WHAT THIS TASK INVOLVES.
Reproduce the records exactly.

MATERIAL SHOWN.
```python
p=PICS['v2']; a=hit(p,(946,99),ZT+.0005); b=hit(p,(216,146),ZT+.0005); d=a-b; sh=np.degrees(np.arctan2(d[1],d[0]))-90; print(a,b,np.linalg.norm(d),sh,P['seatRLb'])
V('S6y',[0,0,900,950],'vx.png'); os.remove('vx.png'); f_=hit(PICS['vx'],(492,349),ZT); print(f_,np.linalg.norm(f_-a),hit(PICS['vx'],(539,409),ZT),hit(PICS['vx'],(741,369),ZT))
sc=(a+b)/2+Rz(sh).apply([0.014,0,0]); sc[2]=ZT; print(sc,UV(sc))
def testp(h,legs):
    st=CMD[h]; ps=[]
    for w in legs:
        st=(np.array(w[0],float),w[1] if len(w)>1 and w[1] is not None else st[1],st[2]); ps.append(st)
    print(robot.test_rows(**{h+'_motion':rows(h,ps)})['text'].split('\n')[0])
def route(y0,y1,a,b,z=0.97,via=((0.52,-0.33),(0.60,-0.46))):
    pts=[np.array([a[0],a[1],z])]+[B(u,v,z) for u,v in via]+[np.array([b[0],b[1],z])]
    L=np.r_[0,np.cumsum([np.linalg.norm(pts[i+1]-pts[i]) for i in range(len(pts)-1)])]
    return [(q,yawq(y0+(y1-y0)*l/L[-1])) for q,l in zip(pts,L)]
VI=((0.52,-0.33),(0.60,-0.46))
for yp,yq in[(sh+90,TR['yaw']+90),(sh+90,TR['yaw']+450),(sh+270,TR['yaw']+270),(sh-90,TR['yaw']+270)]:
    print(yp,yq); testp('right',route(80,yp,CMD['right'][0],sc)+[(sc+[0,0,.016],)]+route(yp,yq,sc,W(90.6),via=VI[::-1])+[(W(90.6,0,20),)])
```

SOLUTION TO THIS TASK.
```python
p=PICS['v2']; a=hit(p,(946,99),ZT+.0005); b=hit(p,(216,146),ZT+.0005); d=a-b; sh=np.degrees(np.arctan2(d[1],d[0]))-90; print(a,b,np.linalg.norm(d),sh,P['seatRLb'])
V('S6y',[0,0,900,950],'vx.png'); os.remove('vx.png'); f_=hit(PICS['vx'],(492,349),ZT); print(f_,np.linalg.norm(f_-a),hit(PICS['vx'],(539,409),ZT),hit(PICS['vx'],(741,369),ZT))
sc=(a+b)/2+Rz(sh).apply([0.014,0,0]); sc[2]=ZT; print(sc,UV(sc))
def testp(h,legs):
    st=CMD[h]; ps=[]
    for w in legs:
        st=(np.array(w[0],float),w[1] if len(w)>1 and w[1] is not None else st[1],st[2]); ps.append(st)
    print(robot.test_rows(**{h+'_motion':rows(h,ps)})['text'].split('\n')[0])
def route(y0,y1,a,b,z=0.97,via=((0.52,-0.33),(0.60,-0.46))):
    pts=[np.array([a[0],a[1],z])]+[B(u,v,z) for u,v in via]+[np.array([b[0],b[1],z])]
    L=np.r_[0,np.cumsum([np.linalg.norm(pts[i+1]-pts[i]) for i in range(len(pts)-1)])]
    return [(q,yawq(y0+(y1-y0)*l/L[-1])) for q,l in zip(pts,L)]
VI=((0.52,-0.33),(0.60,-0.46))
for yp,yq in[(sh+90,TR['yaw']+90),(sh+90,TR['yaw']+450),(sh+270,TR['yaw']+270),(sh-90,TR['yaw']+270)]:
    print(yp,yq); testp('right',route(80,yp,CMD['right'][0],sc)+[(sc+[0,0,.016],)]+route(yp,yq,sc,W(90.6),via=VI[::-1])+[(W(90.6,0,20),)])
```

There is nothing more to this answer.